Esses desafios são agravados por um contexto de políticas educacionais regressivas, cortes de recursos e desmonte de programas que promoviam a articulação entre educação, meio ambiente e justiça social.
5. Caminhos para uma Educação Ambiental transformadora no currículo
Para consolidar a EA como parte integrante e significativa do currículo escolar, é necessário:
-
Revisar os projetos político-pedagógicos das escolas, incorporando a EA como eixo formativo transversal;
-
Fomentar práticas pedagógicas interdisciplinares, como projetos integradores, estudos do meio, investigações locais e ações comunitárias;
-
Garantir a formação docente crítica e continuada, com base em fundamentos epistemológicos sólidos e alinhados à realidade dos territórios escolares;
-
Valorizar os saberes locais e tradicionais, integrando conhecimentos científicos e populares na leitura do território e na busca de soluções sustentáveis;
-
Promover a participação democrática dos estudantes, estimulando o protagonismo juvenil na construção de alternativas ecológicas em suas comunidades.

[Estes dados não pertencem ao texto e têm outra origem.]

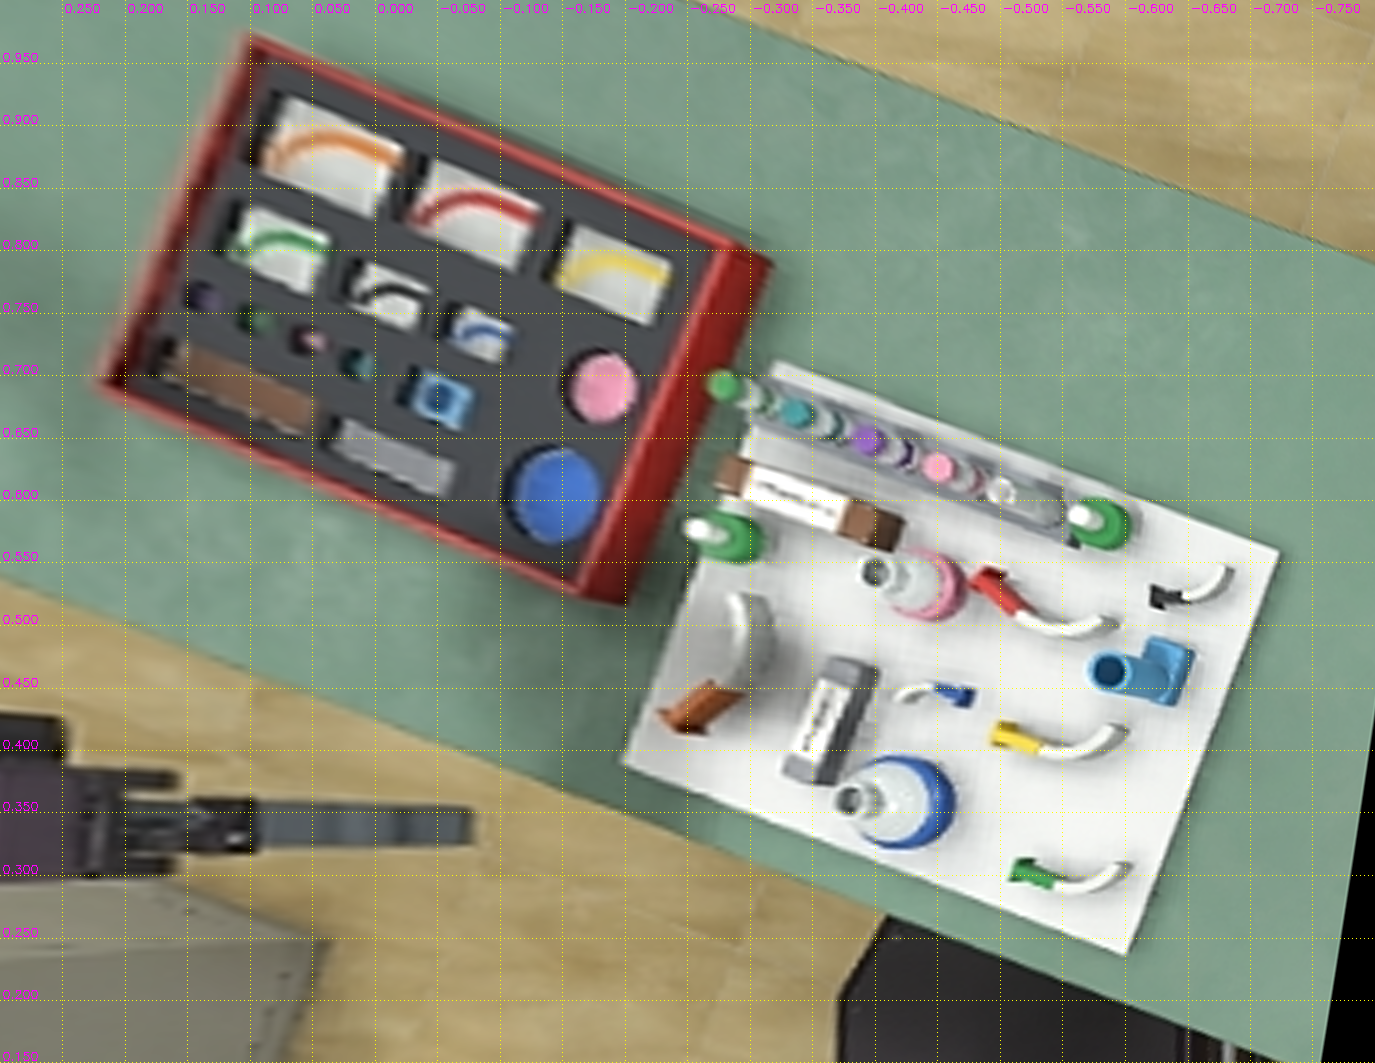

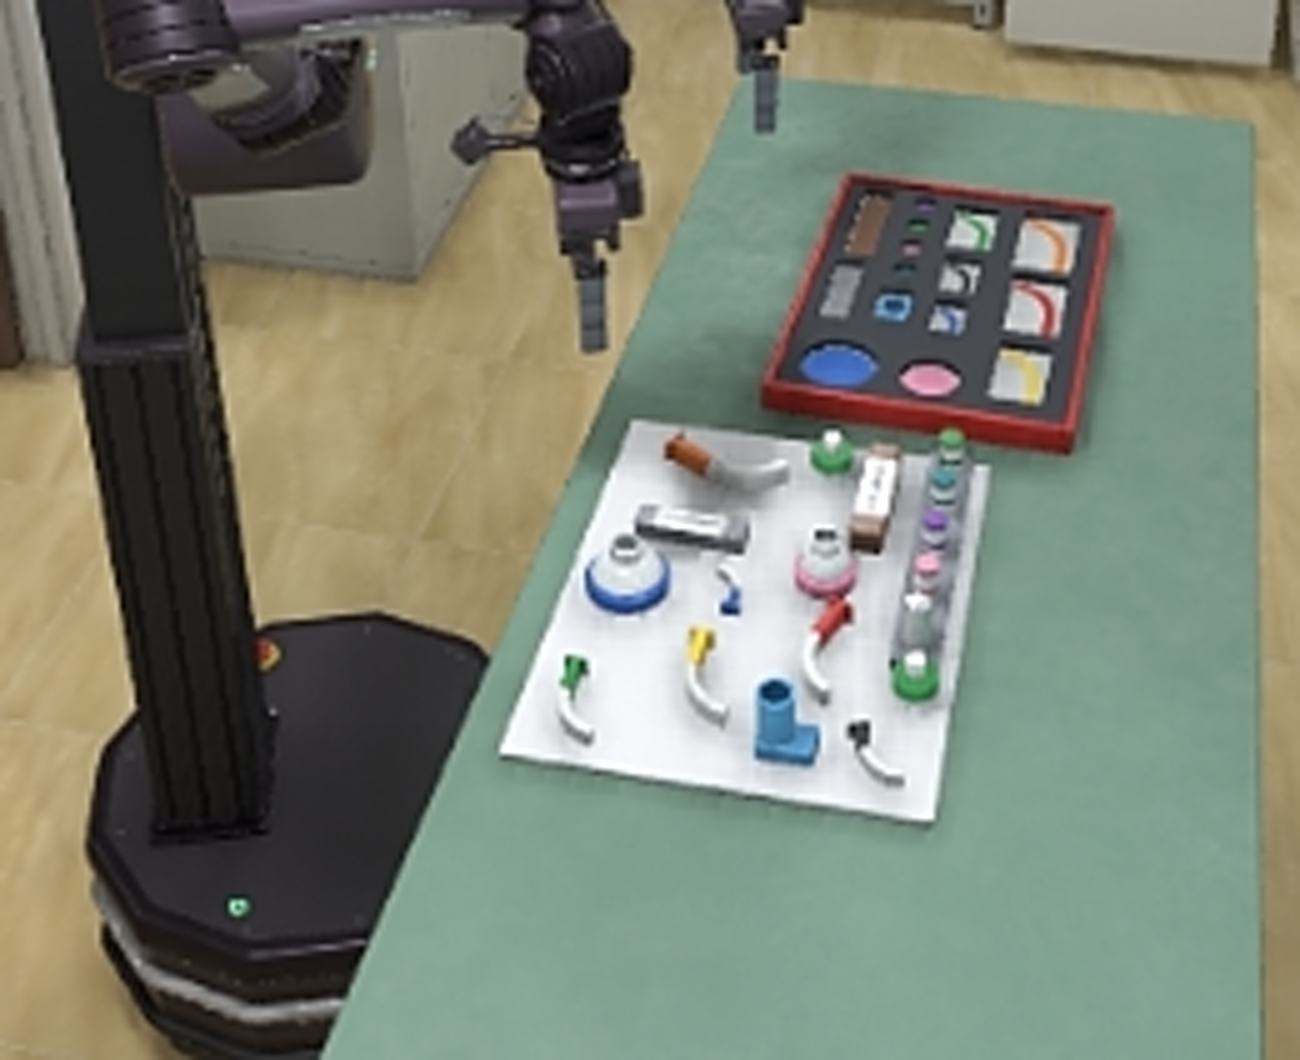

Essas ações exigem compromisso institucional, engajamento docente e articulação com as famílias, movimentos sociais e políticas públicas de educação e meio ambiente.
6. Considerações finais
A Educação Ambiental no currículo escolar não deve ser entendida como mero adendo temático, mas como fundamento para uma nova racionalidade educacional. Em tempos de crise civilizatória, a EA pode e deve contribuir para a formação de sujeitos ético-políticos, críticos e ecologicamente comprometidos.
É necessário, portanto, que a escola se assuma como espaço de formação integral, capaz de articular saberes, práticas e valores voltados à transformação social e ambiental. Tal perspectiva só se concretiza mediante a compreensão da EA como processo contínuo, crítico, político e emancipador.
Referências
BRASIL. Lei nº 9.394, de 20 de dezembro de 1996. Estabelece as diretrizes e bases da educação nacional. Diário Oficial da União, Brasília, DF, 23 dez. 1996.
BRASIL. Lei nº 9.795, de 27 de abril de 1999. Dispõe sobre a educação ambiental, institui a Política Nacional de Educação Ambiental e dá outras providências. Diário Oficial da União, Brasília, DF, 28 abr. 1999.
BRASIL. Ministério da Educação. Base Nacional Comum Curricular (BNCC). Brasília: MEC, 2017. Disponível em: https://basenacionalcomum.mec.gov.br. Acesso em: 27 maio 2025.
CARVALHO, I. C. M. de. Educação Ambiental: a formação do sujeito ecológico. São Paulo: Cortez, 2012.
FREIRE, P. Pedagogia do Oprimido. 50. ed. Rio de Janeiro: Paz e Terra, 2005.
GUIMARÃES, M. A. Educação Ambiental: evolução histórica e concepções. In: LAYRARGUES, P. P. (org.). Identidades da Educação Ambiental Brasileira. Brasília: Ministério do Meio Ambiente, 2004. p. 25-42.
LOUREIRO, C. F. B. Educação Ambiental Crítica: contribuições à construção de uma pedagogia da Terra. São Paulo: Cortez, 2012.
SAUVÉ, L. Uma cartografia das correntes de educação ambiental. Pesquisa em Educação Ambiental, v. 1, n. 1, p. 7–29, 2005.
VEIGA, I. P. A. Projeto político-pedagógico da escola: uma construção possível. Campinas: Papirus, 2008.